6. Il ressort de ces dispositions que l'autorité compétente, en l'absence de circonstance humanitaire, doit, pour fixer la durée de l'interdiction de retour qu'elle entend prononcer à l'encontre de l'étranger soumis à l'obligation de quitter le territoire français sans délai de départ volontaire, tenir compte, dans le respect des principes constitutionnels, des principes généraux du droit et des règles résultant des engagements internationaux de la France, des quatre critères qu'elles énumèrent, sans pouvoir se limiter à ne prendre en compte que l'un ou plusieurs d'entre eux. La décision d'interdiction de retour doit, d'une part, comporter l'énoncé des considérations de droit et de fait qui en constituent le fondement, de sorte que son destinataire puisse à sa seule lecture en connaître les motifs et, d'autre part, attester de la prise en compte par l'autorité compétente, au vu de la situation de l'intéressé, de l'ensemble des critères prévus par la loi. Il incombe ainsi à l'autorité compétente qui prend une décision d'interdiction de retour d'indiquer dans quel cas susceptible de justifier une telle mesure se trouve l'étranger et de faire état des éléments de la situation de l'intéressé au vu desquels elle a arrêté, dans sa durée, sa décision, eu égard notamment à la durée de la présence de l'étranger sur le territoire français, à la nature et à l'ancienneté de ses liens avec la France et, le cas échéant, aux précédentes mesures d'éloignement dont il a fait l'objet. En revanche, si, après prise en compte de ce critère, elle ne retient pas cette circonstance au nombre des motifs de sa décision, elle n'est pas tenue, à peine d'irrégularité, de le préciser expressément.

7. Contrairement à ce que prétend M. A, il ressort des termes mêmes de la décision litigieuse, qui vise l'article L. 612-6 du code de l'entrée et du séjour des étrangers et du droit d'asile et énumère les différents critères prévus à l'article L. 612-10 de ce code, que le préfet de police a examiné sa situation personnelle au regard de l'ensemble desdits critères. Le préfet a notamment indiqué que M. A ne justifie pas de liens personnels et familiaux intenses et stables en France et qu'il a été interpellé le 3 juin 2023 pour des faits d'usage, acquisition, transport, détention, offre ou cession de produits stupéfiants, en l'espèce du crack, son comportement représentant ainsi une menace actuelle pour l'ordre public. Le préfet de police, compte tenu de l'ensemble de ces éléments, a fixé à deux ans l'interdiction de retour sur le territoire français qui a été opposée à M. A. Dans ces conditions, la décision litigieuse atteste de la prise en compte par le préfet de police, au vu de la situation de l'intéressé, de l'ensemble des critères prévus par la loi et comporte l'énoncé des considérations de droit et de fait qui la fondent. Les moyens tirés de l'insuffisante motivation de cette décision et d'un défaut d'examen préalable de la situation de M. A doivent dès lors être écartés.

8. En dernier lieu, eu égard aux circonstances indiquées au point précédent, M. A ne peut se prévaloir de l'existence de circonstances humanitaires qui justifieraient que ne soit pas prononcée l'interdiction de retour sur le territoire français pour une durée de deux ans. Par suite, le préfet de police a pu, sans commettre d'erreur d'appréciation, assortir l'arrêté attaqué d'une interdiction de retour sur le territoire français d'une durée de deux ans.

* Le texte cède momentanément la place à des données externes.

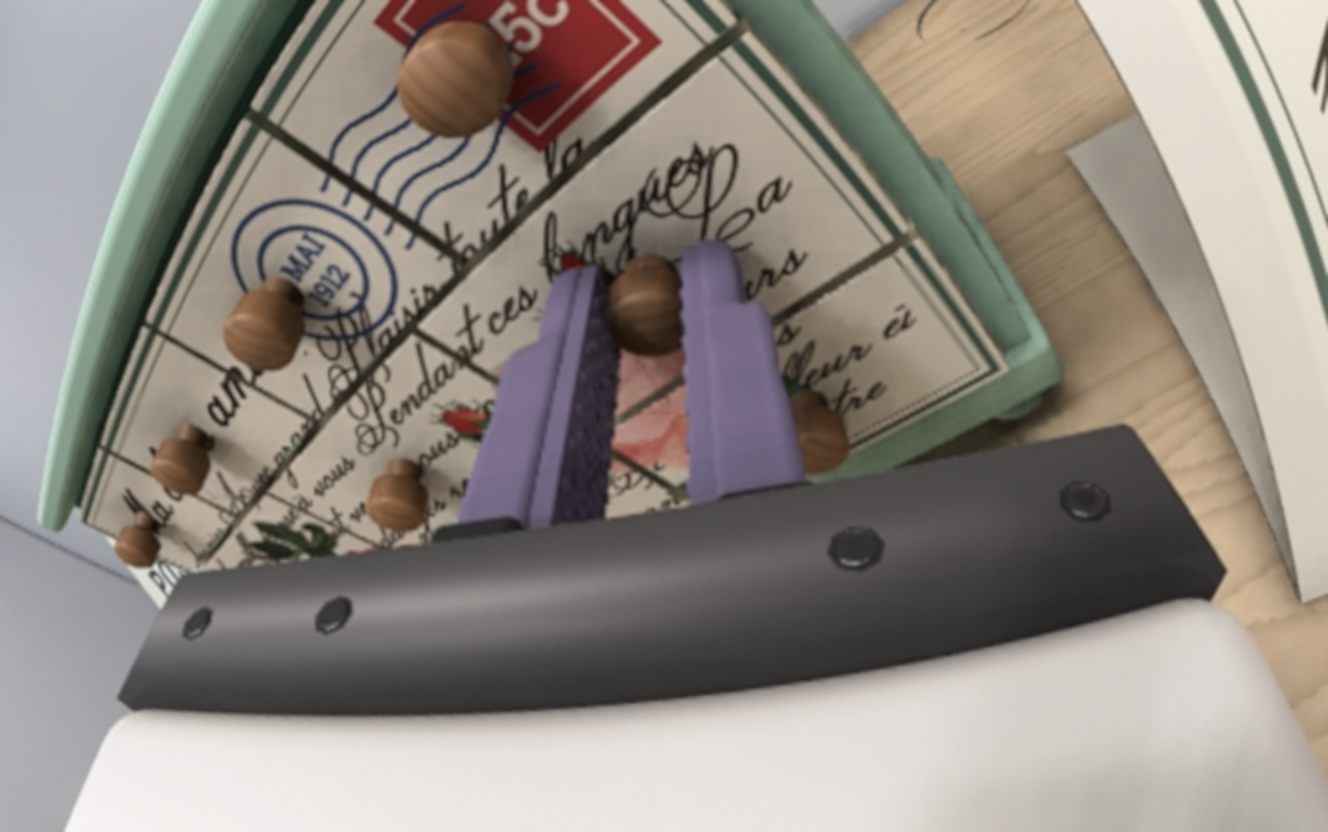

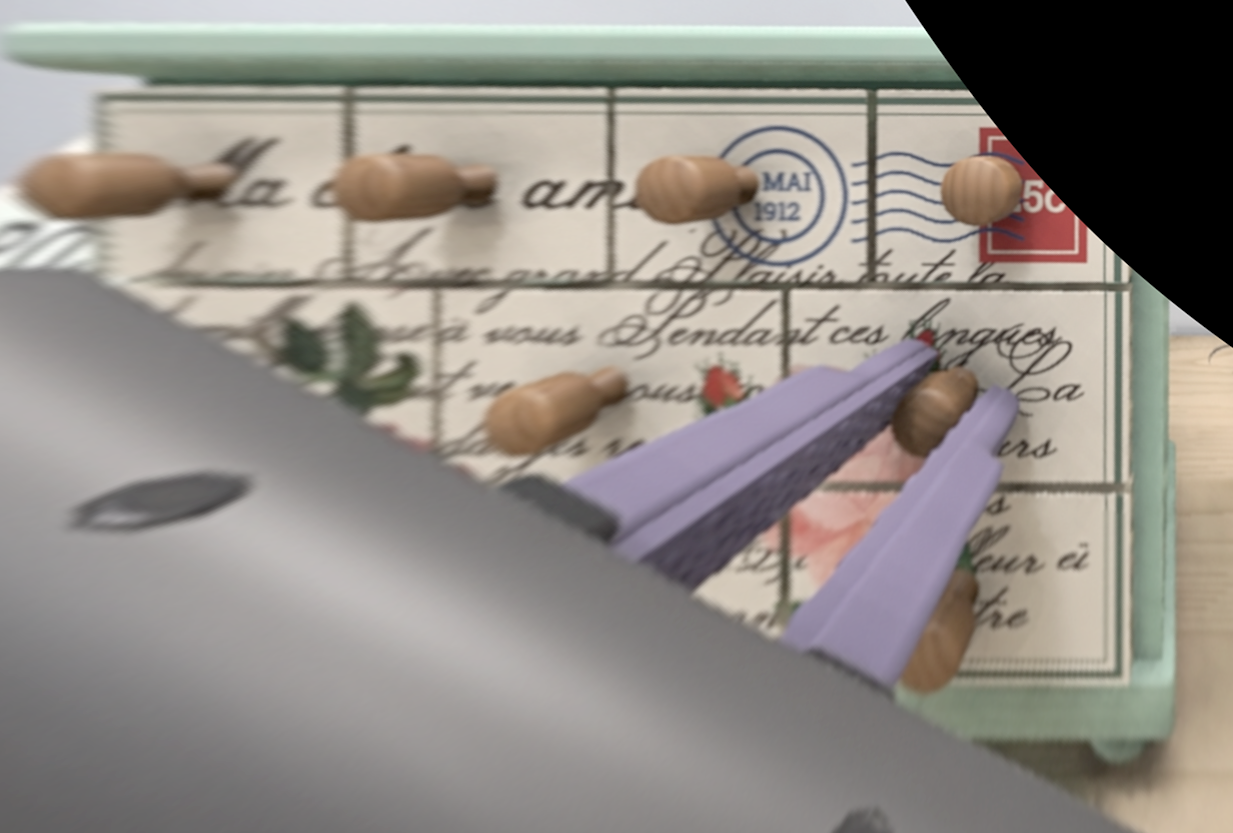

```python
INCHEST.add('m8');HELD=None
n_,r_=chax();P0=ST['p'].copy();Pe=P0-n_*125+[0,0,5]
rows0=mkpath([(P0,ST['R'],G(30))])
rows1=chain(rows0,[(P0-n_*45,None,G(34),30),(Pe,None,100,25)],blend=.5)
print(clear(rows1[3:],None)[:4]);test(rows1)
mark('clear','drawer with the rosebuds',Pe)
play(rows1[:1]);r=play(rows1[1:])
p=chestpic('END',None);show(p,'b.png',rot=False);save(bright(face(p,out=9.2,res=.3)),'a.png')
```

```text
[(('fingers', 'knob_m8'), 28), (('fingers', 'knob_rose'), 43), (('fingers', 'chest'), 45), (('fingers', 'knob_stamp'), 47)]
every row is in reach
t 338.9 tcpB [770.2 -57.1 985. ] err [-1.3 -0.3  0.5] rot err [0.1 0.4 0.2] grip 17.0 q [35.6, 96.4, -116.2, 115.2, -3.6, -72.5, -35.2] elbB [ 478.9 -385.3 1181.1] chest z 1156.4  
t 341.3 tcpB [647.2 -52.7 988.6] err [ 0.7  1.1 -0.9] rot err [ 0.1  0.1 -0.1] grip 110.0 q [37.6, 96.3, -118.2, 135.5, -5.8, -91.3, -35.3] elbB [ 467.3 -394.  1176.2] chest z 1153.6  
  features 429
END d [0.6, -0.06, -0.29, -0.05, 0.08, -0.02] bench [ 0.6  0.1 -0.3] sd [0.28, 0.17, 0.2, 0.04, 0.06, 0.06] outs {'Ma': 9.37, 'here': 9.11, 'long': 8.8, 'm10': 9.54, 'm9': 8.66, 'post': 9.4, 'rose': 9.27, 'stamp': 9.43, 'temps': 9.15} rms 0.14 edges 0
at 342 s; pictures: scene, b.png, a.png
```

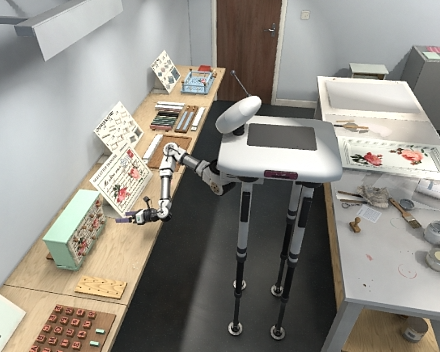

9. Il résulte de tout ce qui précède que les conclusions de M. A à fin d'annulation des décisions du préfet de police du 6 juin 2023 doivent être rejetées, ainsi que, par voie de conséquence, ses conclusions présentées sur le fondement des dispositions de l'article L. 761-1 du code de justice administrative et de l'article 37 de la loi du 10 juillet 1991

D E C I D E :

Article 1er : La requête de M. A est rejetée.

Article 2 : Le présent jugement sera notifié à M. B A et au préfet de police.

Lu en audience publique le 26 juin 2023.

Le magistrat désigné,

A. PENYLa greffière,

L. BEN HADJ MESSAOUD

La République mande et ordonne au préfet de police en ce qui le concerne ou à tous commissaires de justice à ce requis en ce qui concerne les voies de droit commun contre les parties privées, de pourvoir à l'exécution de la présente décision.